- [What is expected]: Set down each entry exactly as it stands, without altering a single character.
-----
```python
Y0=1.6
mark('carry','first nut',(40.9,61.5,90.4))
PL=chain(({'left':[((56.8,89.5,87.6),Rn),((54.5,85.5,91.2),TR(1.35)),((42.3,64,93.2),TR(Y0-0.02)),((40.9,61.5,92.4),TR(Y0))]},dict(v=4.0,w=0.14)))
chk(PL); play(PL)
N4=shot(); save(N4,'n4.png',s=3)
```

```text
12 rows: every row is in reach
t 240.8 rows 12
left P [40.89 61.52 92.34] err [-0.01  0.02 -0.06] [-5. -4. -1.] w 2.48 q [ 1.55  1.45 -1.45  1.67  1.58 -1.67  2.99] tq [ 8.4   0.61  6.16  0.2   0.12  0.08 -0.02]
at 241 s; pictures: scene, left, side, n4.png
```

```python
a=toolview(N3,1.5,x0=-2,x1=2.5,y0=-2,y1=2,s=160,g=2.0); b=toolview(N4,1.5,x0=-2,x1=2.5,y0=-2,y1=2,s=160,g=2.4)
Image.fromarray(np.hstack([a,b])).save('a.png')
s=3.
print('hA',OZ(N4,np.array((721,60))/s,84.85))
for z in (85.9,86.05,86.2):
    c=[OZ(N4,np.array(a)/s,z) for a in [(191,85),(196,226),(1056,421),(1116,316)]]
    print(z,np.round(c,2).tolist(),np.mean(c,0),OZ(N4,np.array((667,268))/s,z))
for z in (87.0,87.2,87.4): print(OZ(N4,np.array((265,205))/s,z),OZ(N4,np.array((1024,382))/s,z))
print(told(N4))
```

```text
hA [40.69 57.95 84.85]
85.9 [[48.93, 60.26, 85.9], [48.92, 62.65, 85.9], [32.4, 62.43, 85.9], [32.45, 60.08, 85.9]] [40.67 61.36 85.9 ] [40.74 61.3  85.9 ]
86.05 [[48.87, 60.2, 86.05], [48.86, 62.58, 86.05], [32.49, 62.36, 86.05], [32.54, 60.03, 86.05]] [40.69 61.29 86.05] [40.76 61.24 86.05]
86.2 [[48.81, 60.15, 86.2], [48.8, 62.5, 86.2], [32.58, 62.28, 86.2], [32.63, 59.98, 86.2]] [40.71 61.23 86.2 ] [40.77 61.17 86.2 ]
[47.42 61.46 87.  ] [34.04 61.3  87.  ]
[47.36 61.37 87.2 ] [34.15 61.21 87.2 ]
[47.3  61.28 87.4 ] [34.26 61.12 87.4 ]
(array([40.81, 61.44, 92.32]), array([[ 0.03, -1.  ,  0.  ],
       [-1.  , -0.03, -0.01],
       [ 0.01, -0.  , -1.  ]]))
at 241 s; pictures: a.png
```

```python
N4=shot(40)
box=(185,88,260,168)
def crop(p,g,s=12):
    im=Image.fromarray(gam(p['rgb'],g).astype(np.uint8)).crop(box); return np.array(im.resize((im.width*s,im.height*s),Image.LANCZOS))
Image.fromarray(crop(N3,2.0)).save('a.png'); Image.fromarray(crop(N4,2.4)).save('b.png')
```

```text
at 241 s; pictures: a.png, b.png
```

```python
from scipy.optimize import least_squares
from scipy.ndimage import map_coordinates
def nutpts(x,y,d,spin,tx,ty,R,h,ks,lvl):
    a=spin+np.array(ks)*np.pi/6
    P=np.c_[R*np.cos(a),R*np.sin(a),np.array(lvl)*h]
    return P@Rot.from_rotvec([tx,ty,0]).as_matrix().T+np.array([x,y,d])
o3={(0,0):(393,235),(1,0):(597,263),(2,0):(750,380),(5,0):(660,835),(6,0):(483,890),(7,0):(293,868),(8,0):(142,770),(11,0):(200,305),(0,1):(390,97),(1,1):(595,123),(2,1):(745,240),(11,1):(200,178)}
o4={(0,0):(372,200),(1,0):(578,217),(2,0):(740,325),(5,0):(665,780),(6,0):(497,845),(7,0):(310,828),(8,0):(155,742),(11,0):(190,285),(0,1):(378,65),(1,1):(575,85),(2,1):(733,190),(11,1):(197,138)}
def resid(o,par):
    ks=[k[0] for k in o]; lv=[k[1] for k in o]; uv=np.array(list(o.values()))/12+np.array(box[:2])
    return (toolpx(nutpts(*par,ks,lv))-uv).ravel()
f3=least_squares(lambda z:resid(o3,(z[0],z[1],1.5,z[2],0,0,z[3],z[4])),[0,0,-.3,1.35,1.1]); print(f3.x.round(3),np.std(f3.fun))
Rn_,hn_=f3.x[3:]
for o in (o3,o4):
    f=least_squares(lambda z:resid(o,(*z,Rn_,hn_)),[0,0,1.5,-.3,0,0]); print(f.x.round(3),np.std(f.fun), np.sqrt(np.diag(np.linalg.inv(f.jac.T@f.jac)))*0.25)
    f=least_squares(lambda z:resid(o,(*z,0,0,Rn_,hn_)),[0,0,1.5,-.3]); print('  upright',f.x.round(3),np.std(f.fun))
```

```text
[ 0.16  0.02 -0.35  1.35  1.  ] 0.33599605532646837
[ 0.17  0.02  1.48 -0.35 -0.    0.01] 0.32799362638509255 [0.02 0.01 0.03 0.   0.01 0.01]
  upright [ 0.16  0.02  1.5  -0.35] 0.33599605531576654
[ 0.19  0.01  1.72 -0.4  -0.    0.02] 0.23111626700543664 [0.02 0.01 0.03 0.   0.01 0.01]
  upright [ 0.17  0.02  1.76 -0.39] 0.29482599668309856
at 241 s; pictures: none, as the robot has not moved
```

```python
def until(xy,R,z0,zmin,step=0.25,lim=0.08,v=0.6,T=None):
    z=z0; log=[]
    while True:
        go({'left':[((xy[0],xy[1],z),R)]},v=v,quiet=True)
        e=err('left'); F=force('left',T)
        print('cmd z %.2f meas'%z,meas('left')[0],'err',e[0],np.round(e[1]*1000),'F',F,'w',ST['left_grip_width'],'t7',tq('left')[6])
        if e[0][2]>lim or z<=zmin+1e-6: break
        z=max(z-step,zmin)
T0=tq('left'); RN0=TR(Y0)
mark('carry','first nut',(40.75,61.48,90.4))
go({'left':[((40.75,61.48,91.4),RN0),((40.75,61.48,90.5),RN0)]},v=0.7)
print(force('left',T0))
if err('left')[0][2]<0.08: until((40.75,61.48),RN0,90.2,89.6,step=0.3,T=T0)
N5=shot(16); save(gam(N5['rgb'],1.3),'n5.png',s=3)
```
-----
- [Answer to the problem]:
```python
Y0=1.6
mark('carry','first nut',(40.9,61.5,90.4))
PL=chain(({'left':[((56.8,89.5,87.6),Rn),((54.5,85.5,91.2),TR(1.35)),((42.3,64,93.2),TR(Y0-0.02)),((40.9,61.5,92.4),TR(Y0))]},dict(v=4.0,w=0.14)))
chk(PL); play(PL)
N4=shot(); save(N4,'n4.png',s=3)
```

```text
12 rows: every row is in reach
t 240.8 rows 12
left P [40.89 61.52 92.34] err [-0.01  0.02 -0.06] [-5. -4. -1.] w 2.48 q [ 1.55  1.45 -1.45  1.67  1.58 -1.67  2.99] tq [ 8.4   0.61  6.16  0.2   0.12  0.08 -0.02]
at 241 s; pictures: scene, left, side, n4.png
```

```python
a=toolview(N3,1.5,x0=-2,x1=2.5,y0=-2,y1=2,s=160,g=2.0); b=toolview(N4,1.5,x0=-2,x1=2.5,y0=-2,y1=2,s=160,g=2.4)
Image.fromarray(np.hstack([a,b])).save('a.png')
s=3.
print('hA',OZ(N4,np.array((721,60))/s,84.85))
for z in (85.9,86.05,86.2):
    c=[OZ(N4,np.array(a)/s,z) for a in [(191,85),(196,226),(1056,421),(1116,316)]]
    print(z,np.round(c,2).tolist(),np.mean(c,0),OZ(N4,np.array((667,268))/s,z))
for z in (87.0,87.2,87.4): print(OZ(N4,np.array((265,205))/s,z),OZ(N4,np.array((1024,382))/s,z))
print(told(N4))
```

```text
hA [40.69 57.95 84.85]
85.9 [[48.93, 60.26, 85.9], [48.92, 62.65, 85.9], [32.4, 62.43, 85.9], [32.45, 60.08, 85.9]] [40.67 61.36 85.9 ] [40.74 61.3  85.9 ]
86.05 [[48.87, 60.2, 86.05], [48.86, 62.58, 86.05], [32.49, 62.36, 86.05], [32.54, 60.03, 86.05]] [40.69 61.29 86.05] [40.76 61.24 86.05]
86.2 [[48.81, 60.15, 86.2], [48.8, 62.5, 86.2], [32.58, 62.28, 86.2], [32.63, 59.98, 86.2]] [40.71 61.23 86.2 ] [40.77 61.17 86.2 ]
[47.42 61.46 87.  ] [34.04 61.3  87.  ]
[47.36 61.37 87.2 ] [34.15 61.21 87.2 ]
[47.3  61.28 87.4 ] [34.26 61.12 87.4 ]
(array([40.81, 61.44, 92.32]), array([[ 0.03, -1.  ,  0.  ],
       [-1.  , -0.03, -0.01],
       [ 0.01, -0.  , -1.  ]]))
at 241 s; pictures: a.png
```

```python
N4=shot(40)
box=(185,88,260,168)
def crop(p,g,s=12):
    im=Image.fromarray(gam(p['rgb'],g).astype(np.uint8)).crop(box); return np.array(im.resize((im.width*s,im.height*s),Image.LANCZOS))
Image.fromarray(crop(N3,2.0)).save('a.png'); Image.fromarray(crop(N4,2.4)).save('b.png')
```

```text
at 241 s; pictures: a.png, b.png
```

```python
from scipy.optimize import least_squares
from scipy.ndimage import map_coordinates
def nutpts(x,y,d,spin,tx,ty,R,h,ks,lvl):
    a=spin+np.array(ks)*np.pi/6
    P=np.c_[R*np.cos(a),R*np.sin(a),np.array(lvl)*h]
    return P@Rot.from_rotvec([tx,ty,0]).as_matrix().T+np.array([x,y,d])
o3={(0,0):(393,235),(1,0):(597,263),(2,0):(750,380),(5,0):(660,835),(6,0):(483,890),(7,0):(293,868),(8,0):(142,770),(11,0):(200,305),(0,1):(390,97),(1,1):(595,123),(2,1):(745,240),(11,1):(200,178)}
o4={(0,0):(372,200),(1,0):(578,217),(2,0):(740,325),(5,0):(665,780),(6,0):(497,845),(7,0):(310,828),(8,0):(155,742),(11,0):(190,285),(0,1):(378,65),(1,1):(575,85),(2,1):(733,190),(11,1):(197,138)}
def resid(o,par):
    ks=[k[0] for k in o]; lv=[k[1] for k in o]; uv=np.array(list(o.values()))/12+np.array(box[:2])
    return (toolpx(nutpts(*par,ks,lv))-uv).ravel()
f3=least_squares(lambda z:resid(o3,(z[0],z[1],1.5,z[2],0,0,z[3],z[4])),[0,0,-.3,1.35,1.1]); print(f3.x.round(3),np.std(f3.fun))
Rn_,hn_=f3.x[3:]
for o in (o3,o4):
    f=least_squares(lambda z:resid(o,(*z,Rn_,hn_)),[0,0,1.5,-.3,0,0]); print(f.x.round(3),np.std(f.fun), np.sqrt(np.diag(np.linalg.inv(f.jac.T@f.jac)))*0.25)
    f=least_squares(lambda z:resid(o,(*z,0,0,Rn_,hn_)),[0,0,1.5,-.3]); print('  upright',f.x.round(3),np.std(f.fun))
```

```text
[ 0.16  0.02 -0.35  1.35  1.  ] 0.33599605532646837
[ 0.17  0.02  1.48 -0.35 -0.    0.01] 0.32799362638509255 [0.02 0.01 0.03 0.   0.01 0.01]
  upright [ 0.16  0.02  1.5  -0.35] 0.33599605531576654
[ 0.19  0.01  1.72 -0.4  -0.    0.02] 0.23111626700543664 [0.02 0.01 0.03 0.   0.01 0.01]
  upright [ 0.17  0.02  1.76 -0.39] 0.29482599668309856
at 241 s; pictures: none, as the robot has not moved
```

```python
def until(xy,R,z0,zmin,step=0.25,lim=0.08,v=0.6,T=None):
    z=z0; log=[]
    while True:
        go({'left':[((xy[0],xy[1],z),R)]},v=v,quiet=True)
        e=err('left'); F=force('left',T)
        print('cmd z %.2f meas'%z,meas('left')[0],'err',e[0],np.round(e[1]*1000),'F',F,'w',ST['left_grip_width'],'t7',tq('left')[6])
        if e[0][2]>lim or z<=zmin+1e-6: break
        z=max(z-step,zmin)
T0=tq('left'); RN0=TR(Y0)
mark('carry','first nut',(40.75,61.48,90.4))
go({'left':[((40.75,61.48,91.4),RN0),((40.75,61.48,90.5),RN0)]},v=0.7)
print(force('left',T0))
if err('left')[0][2]<0.08: until((40.75,61.48),RN0,90.2,89.6,step=0.3,T=T0)
N5=shot(16); save(gam(N5['rgb'],1.3),'n5.png',s=3)
```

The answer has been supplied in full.